15 january 2013
He didn’t go to jail. But Fred Goodwin, whose reign running the Royal Bank of Scotland resulted in the world’s biggest-ever bank bailout in 2008, received the ultimate insult today. The British Government stripped him of the knighthood he was given in 2004.
Goodwin had brought the honors system into disrepute,” the Cabinet Office said in a statement. “The scale and severity of the impact of his actions as CEO of RBS made this an exceptional case.”
Goodwin, who was dubbed the “world’s worst banker” after the UK coughed up $71 billion to take over the 285-year-old institution, now finds himself in some infamous company. Italian fascist Benito Mussolini, Nazi traitor Vidkun Quisling of Norway, thugish Zimbabwe Prime Minister Robert Mugabe–they all had British honors revoked, too. For more examples of how English judgment can sometimes fall a little short, click here.

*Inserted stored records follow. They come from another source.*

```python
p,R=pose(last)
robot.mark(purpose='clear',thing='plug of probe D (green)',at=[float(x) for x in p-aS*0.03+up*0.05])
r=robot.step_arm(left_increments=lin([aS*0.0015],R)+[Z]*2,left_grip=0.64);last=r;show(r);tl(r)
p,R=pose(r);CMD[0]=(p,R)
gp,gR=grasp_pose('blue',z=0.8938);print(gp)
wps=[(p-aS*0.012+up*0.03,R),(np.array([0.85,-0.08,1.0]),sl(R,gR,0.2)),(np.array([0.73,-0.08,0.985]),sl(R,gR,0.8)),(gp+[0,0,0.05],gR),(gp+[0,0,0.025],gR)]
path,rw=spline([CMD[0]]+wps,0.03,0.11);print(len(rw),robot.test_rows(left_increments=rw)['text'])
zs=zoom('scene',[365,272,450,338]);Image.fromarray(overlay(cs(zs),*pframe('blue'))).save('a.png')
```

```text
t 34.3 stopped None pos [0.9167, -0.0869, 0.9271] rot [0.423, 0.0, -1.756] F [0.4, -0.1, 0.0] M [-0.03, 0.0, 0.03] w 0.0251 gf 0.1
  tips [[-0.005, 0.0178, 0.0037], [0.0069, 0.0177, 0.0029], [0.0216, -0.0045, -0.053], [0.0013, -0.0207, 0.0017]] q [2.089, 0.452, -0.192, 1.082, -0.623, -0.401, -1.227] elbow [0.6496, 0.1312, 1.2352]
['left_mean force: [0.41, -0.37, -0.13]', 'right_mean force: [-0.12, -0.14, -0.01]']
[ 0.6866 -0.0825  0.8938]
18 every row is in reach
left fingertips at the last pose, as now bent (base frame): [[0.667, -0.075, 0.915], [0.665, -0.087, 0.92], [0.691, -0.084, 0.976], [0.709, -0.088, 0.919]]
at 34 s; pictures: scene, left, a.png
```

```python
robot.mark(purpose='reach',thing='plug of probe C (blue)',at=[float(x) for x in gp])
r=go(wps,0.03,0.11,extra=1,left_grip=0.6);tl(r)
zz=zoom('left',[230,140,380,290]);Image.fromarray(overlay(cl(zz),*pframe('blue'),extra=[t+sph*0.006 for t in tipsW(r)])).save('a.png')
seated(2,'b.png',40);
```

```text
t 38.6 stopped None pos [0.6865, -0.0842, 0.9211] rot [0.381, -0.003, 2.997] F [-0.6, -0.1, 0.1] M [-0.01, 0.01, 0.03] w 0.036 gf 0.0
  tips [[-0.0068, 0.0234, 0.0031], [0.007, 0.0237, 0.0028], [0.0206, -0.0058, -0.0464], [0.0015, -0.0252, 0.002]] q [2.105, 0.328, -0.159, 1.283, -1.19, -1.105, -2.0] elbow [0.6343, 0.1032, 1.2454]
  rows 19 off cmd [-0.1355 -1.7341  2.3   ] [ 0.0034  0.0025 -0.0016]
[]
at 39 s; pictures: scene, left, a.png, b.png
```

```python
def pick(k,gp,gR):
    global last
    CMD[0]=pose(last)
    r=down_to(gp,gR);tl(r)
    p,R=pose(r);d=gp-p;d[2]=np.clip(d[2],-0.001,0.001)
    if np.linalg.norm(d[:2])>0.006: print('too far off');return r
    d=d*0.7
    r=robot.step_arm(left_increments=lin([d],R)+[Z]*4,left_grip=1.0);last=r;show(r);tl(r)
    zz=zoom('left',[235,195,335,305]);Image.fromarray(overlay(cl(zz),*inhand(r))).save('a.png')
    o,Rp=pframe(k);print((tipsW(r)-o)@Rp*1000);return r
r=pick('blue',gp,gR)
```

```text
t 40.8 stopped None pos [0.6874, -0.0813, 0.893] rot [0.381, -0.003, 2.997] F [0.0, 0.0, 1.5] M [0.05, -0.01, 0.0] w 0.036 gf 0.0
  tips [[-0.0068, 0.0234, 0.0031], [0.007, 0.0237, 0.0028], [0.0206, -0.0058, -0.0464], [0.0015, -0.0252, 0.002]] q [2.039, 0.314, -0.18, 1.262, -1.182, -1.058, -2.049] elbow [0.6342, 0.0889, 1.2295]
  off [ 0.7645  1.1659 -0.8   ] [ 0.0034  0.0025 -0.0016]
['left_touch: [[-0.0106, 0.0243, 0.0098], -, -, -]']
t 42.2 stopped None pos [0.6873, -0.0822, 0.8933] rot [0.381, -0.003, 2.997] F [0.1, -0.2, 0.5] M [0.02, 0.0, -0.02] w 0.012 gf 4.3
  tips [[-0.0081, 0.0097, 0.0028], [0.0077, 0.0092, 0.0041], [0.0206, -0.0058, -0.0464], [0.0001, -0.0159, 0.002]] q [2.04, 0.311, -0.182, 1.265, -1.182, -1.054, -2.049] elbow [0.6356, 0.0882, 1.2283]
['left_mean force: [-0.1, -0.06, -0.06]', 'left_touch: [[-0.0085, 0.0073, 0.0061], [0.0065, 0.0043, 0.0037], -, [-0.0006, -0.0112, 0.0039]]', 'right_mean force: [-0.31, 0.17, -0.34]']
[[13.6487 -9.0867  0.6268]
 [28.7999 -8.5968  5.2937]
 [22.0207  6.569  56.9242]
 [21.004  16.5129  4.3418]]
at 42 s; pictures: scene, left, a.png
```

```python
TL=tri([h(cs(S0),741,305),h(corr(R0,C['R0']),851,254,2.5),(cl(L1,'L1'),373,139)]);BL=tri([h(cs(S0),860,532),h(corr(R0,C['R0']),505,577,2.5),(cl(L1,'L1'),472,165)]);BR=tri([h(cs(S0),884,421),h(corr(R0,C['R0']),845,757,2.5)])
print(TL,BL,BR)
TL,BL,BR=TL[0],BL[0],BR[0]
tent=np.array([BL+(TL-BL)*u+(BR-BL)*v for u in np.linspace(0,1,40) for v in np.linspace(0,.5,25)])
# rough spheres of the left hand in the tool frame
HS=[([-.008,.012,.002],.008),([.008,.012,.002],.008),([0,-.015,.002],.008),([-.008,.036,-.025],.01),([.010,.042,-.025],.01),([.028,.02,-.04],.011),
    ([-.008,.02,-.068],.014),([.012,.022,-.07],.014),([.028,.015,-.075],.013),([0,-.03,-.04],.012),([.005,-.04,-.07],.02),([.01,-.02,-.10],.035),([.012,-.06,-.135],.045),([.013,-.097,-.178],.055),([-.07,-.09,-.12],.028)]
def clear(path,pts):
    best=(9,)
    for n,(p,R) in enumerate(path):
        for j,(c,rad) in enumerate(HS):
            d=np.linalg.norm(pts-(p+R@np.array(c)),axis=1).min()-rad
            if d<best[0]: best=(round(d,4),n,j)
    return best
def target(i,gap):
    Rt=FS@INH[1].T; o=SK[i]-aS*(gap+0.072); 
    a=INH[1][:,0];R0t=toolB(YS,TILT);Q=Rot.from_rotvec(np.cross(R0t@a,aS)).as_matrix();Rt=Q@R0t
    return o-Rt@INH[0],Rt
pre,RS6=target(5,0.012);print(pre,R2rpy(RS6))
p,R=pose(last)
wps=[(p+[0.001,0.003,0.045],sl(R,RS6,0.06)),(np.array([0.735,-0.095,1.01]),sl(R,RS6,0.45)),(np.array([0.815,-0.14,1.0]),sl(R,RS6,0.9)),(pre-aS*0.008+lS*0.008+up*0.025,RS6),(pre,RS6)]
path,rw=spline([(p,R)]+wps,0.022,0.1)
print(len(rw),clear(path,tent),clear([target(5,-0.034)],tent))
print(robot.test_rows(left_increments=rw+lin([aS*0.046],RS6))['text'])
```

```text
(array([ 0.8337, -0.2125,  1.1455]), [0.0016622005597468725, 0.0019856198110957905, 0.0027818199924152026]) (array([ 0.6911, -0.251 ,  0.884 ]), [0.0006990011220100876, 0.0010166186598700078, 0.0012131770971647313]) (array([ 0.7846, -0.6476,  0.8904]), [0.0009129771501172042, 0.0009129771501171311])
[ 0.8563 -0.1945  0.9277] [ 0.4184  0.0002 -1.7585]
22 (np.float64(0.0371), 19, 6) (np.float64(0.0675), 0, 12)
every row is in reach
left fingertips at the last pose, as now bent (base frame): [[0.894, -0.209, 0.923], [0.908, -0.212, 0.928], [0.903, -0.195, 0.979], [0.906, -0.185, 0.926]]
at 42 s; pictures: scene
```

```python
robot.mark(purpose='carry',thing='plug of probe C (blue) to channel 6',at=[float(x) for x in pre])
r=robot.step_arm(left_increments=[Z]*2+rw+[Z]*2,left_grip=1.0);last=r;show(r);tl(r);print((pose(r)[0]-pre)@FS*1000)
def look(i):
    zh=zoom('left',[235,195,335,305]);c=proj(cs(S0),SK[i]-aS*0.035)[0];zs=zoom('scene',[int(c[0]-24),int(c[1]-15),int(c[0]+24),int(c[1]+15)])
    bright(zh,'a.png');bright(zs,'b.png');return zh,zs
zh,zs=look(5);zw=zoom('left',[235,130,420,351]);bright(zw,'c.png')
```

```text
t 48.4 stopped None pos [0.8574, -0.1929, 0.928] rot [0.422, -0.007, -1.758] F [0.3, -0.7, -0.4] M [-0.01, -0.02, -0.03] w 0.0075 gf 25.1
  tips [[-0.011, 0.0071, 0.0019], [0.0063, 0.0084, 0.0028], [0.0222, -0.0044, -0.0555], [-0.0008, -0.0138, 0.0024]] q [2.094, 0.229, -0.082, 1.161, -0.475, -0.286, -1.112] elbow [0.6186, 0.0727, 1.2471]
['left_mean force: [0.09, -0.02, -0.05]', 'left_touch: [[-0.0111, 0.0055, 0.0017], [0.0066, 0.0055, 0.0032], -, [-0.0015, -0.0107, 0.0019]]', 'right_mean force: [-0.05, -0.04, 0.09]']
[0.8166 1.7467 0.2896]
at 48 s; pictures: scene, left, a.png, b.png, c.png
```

In the case of Goodwin, he was knighted for “undertaking many projects to the benefit of his bank and the good of Scotland as a whole,” Prime Minister Tony Blair said at the time. Then Goodwin, an accountant by training, led the institution into a number of disastrous acquisitions. By far the worst was the $94 billion purchase–with borrowed money–of ABN Amro Holdings NV of the Netherlands in 2008 as the credit crisis was about to explode.